La respuesta es evidente: tendrás que explicar muchas veces tu aventura y además hacerlo de forma que tu audiencia se conmueva hasta el punto de querer aportar su granito de arena. ¿Sigues sin ver la necesidad de saber comunicar en este caso?

4.- Para convencer a tu jefe

el jefeCuando empieces en el mundo laboral vas a tener a gente por encima tuyo: tus jefes.

Pronto vas a encontrarte ante la necesidad de tener que proponer cosas a tus superiores, y en muchas ocasiones te marcharás con las manos vacías.
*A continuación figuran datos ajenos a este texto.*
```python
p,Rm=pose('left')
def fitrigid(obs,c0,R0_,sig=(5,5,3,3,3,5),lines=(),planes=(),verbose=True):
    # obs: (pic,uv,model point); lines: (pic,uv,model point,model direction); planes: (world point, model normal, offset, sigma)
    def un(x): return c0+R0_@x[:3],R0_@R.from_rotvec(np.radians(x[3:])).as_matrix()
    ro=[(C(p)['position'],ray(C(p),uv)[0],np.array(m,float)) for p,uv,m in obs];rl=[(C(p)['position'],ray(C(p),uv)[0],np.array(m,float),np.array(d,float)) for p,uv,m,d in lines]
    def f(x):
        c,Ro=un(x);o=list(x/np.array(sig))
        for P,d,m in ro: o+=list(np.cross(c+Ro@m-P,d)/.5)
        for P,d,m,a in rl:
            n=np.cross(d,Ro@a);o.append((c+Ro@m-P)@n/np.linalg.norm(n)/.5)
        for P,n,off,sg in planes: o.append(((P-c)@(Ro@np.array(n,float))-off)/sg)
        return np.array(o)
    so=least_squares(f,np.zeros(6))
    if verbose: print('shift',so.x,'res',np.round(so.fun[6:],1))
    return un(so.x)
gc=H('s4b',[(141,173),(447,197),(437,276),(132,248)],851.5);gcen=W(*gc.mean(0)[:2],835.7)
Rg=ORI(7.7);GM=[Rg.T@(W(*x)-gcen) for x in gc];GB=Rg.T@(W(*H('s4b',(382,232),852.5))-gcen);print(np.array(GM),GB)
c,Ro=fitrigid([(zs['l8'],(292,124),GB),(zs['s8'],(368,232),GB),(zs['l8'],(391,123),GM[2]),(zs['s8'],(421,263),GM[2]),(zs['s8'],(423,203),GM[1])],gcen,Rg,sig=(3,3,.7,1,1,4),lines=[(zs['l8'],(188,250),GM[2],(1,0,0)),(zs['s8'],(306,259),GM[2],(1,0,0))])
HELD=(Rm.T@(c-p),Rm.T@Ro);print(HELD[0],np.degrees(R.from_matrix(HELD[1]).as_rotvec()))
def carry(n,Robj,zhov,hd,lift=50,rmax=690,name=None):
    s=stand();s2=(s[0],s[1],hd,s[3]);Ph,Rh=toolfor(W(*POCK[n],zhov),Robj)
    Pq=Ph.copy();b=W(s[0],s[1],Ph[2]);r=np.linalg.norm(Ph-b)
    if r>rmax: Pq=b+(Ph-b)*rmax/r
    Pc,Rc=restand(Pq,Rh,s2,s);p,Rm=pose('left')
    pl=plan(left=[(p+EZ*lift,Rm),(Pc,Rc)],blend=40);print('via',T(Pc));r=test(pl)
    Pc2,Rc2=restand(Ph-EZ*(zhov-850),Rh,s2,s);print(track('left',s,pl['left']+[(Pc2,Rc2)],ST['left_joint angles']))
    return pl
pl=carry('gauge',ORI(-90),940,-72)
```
Hablar con el jefe, en muchos casos impone.

Ser capaz de exponer tus ideas de forma convincente, anticipándote a las posibles objeciones y buscando un tono amistoso te va a ayudar a que estas ocasiones en las que te vas de vacío sean las menos posibles, y a que no te veas en inferioridad de condiciones cuando debas hablar con él.

No habrá público. No habrá un auditorio. No habrá un Powerpoint. Sólo una persona delante y la necesidad de comunicarte con ella de forma clara y eficaz. No esperes a estar sentado delante de tu jefe para aprender a hacerlo. Empieza ya en clase.

5.- Para trasladar información a tu equipo

Con el tiempo, y sobretodo haciendo buen uso de tus competencias (la comunicación entre ellas), puede que llegues a tener a gente a tu cargo.

Tu éxito como jefe dependerá en gran parte de que tu equipo reciba y entienda correctamente toda la información necesaria de tu parte para poder hacer bien su trabajo.

Deberás ser capaz de trasladarles cuáles son los valores de la empresa, cómo quieres que trabajen, cuáles son los objetivos a conseguir, cuáles son los peligros que acechan… nuevamente, vas a necesitar una buena capacidad de comunicación, aunque no haya ni powerpoint, ni escenario, ni una audiencia numerosa.

6.- Para formar a otros trabajadores

A medida que adquieres experiencia, surge la necesidad en la empresa de que puedas traspasar parte de este conocimiento a las nuevas incorporaciones.

Formar a una persona tiene dos peligros: en primer lugar, es importante que el conocimiento se transfiera de forma clara y comprensible para que la otra persona pueda realizar el trabajo de forma productiva. En segundo lugar, hacer una mala formación acostumbra a traducirse en una pérdida de tiempo por tu parte: vas a tener que explicarlo probablemente más de una vez, vas a recibir un montón de dudas, y cuando a pesar de eso la otra persona lo haga mal, puede que seas tú quien tenga que salir al paso para enmendar el error.

Merece la pena saber comunicar de forma eficaz para eliminar esos dos peligros y ganar en productividad.